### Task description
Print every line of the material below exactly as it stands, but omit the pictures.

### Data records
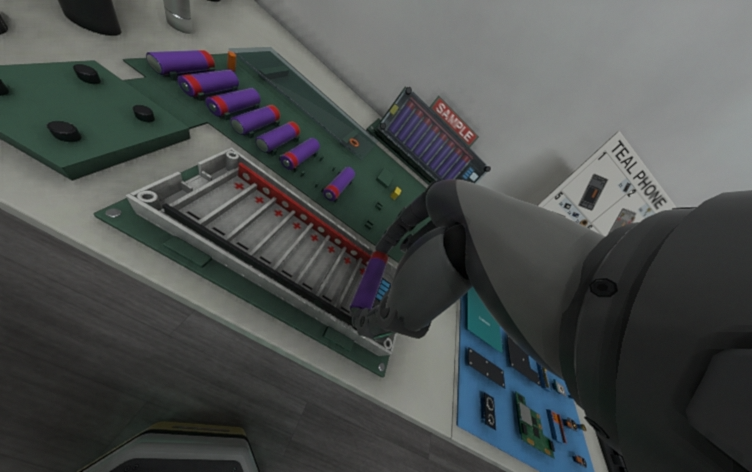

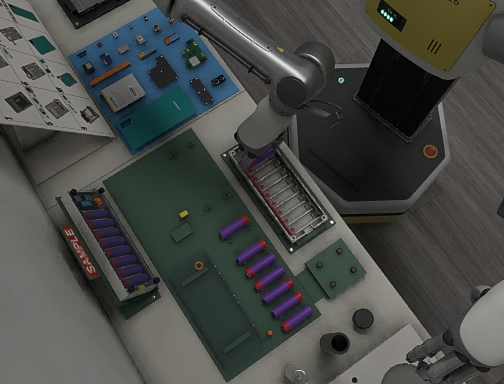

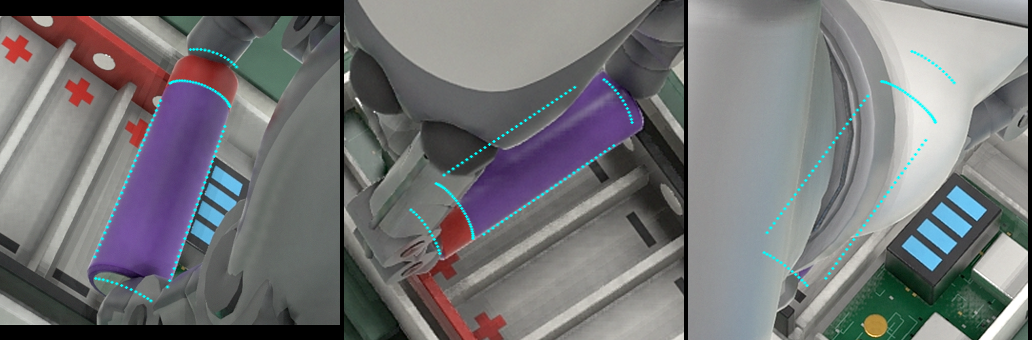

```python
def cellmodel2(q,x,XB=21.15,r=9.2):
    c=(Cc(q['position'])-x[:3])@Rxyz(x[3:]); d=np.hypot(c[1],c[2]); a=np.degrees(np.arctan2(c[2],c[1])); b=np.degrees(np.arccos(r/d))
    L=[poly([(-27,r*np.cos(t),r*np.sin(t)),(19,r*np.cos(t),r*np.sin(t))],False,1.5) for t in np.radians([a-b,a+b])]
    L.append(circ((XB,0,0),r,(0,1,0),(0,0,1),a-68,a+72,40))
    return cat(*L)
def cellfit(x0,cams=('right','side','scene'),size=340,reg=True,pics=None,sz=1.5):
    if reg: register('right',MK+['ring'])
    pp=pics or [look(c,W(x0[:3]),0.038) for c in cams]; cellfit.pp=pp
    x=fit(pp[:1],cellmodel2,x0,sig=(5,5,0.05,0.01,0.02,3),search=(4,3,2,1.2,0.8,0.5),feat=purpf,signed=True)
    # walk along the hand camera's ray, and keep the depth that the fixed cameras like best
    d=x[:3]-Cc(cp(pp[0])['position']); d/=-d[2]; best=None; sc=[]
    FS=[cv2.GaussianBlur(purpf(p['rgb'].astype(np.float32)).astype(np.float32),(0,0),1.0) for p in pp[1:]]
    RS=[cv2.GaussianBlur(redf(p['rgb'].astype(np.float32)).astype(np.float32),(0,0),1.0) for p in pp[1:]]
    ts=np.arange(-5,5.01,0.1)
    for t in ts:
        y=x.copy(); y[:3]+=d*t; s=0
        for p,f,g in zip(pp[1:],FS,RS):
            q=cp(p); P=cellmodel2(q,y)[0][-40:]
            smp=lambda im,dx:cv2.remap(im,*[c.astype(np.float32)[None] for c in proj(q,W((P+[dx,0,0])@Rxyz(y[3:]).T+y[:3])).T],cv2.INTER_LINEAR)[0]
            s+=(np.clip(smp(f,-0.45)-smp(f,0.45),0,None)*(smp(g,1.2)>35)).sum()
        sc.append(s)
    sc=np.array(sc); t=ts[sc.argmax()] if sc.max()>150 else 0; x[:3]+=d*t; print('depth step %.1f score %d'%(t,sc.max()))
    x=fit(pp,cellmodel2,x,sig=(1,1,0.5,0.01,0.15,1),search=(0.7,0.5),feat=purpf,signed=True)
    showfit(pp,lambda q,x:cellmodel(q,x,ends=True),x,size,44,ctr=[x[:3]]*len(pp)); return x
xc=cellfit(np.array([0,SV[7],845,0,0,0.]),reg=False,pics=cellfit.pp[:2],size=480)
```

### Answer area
```python
def cellmodel2(q,x,XB=21.15,r=9.2):
    c=(Cc(q['position'])-x[:3])@Rxyz(x[3:]); d=np.hypot(c[1],c[2]); a=np.degrees(np.arctan2(c[2],c[1])); b=np.degrees(np.arccos(r/d))
    L=[poly([(-27,r*np.cos(t),r*np.sin(t)),(19,r*np.cos(t),r*np.sin(t))],False,1.5) for t in np.radians([a-b,a+b])]
    L.append(circ((XB,0,0),r,(0,1,0),(0,0,1),a-68,a+72,40))
    return cat(*L)
def cellfit(x0,cams=('right','side','scene'),size=340,reg=True,pics=None,sz=1.5):
    if reg: register('right',MK+['ring'])
    pp=pics or [look(c,W(x0[:3]),0.038) for c in cams]; cellfit.pp=pp
    x=fit(pp[:1],cellmodel2,x0,sig=(5,5,0.05,0.01,0.02,3),search=(4,3,2,1.2,0.8,0.5),feat=purpf,signed=True)
    # walk along the hand camera's ray, and keep the depth that the fixed cameras like best
    d=x[:3]-Cc(cp(pp[0])['position']); d/=-d[2]; best=None; sc=[]
    FS=[cv2.GaussianBlur(purpf(p['rgb'].astype(np.float32)).astype(np.float32),(0,0),1.0) for p in pp[1:]]
    RS=[cv2.GaussianBlur(redf(p['rgb'].astype(np.float32)).astype(np.float32),(0,0),1.0) for p in pp[1:]]
    ts=np.arange(-5,5.01,0.1)
    for t in ts:
        y=x.copy(); y[:3]+=d*t; s=0
        for p,f,g in zip(pp[1:],FS,RS):
            q=cp(p); P=cellmodel2(q,y)[0][-40:]
            smp=lambda im,dx:cv2.remap(im,*[c.astype(np.float32)[None] for c in proj(q,W((P+[dx,0,0])@Rxyz(y[3:]).T+y[:3])).T],cv2.INTER_LINEAR)[0]
            s+=(np.clip(smp(f,-0.45)-smp(f,0.45),0,None)*(smp(g,1.2)>35)).sum()
        sc.append(s)
    sc=np.array(sc); t=ts[sc.argmax()] if sc.max()>150 else 0; x[:3]+=d*t; print('depth step %.1f score %d'%(t,sc.max()))
    x=fit(pp,cellmodel2,x,sig=(1,1,0.5,0.01,0.15,1),search=(0.7,0.5),feat=purpf,signed=True)
    showfit(pp,lambda q,x:cellmodel(q,x,ends=True),x,size,44,ctr=[x[:3]]*len(pp)); return x
xc=cellfit(np.array([0,SV[7],845,0,0,0.]),reg=False,pics=cellfit.pp[:2],size=480)
```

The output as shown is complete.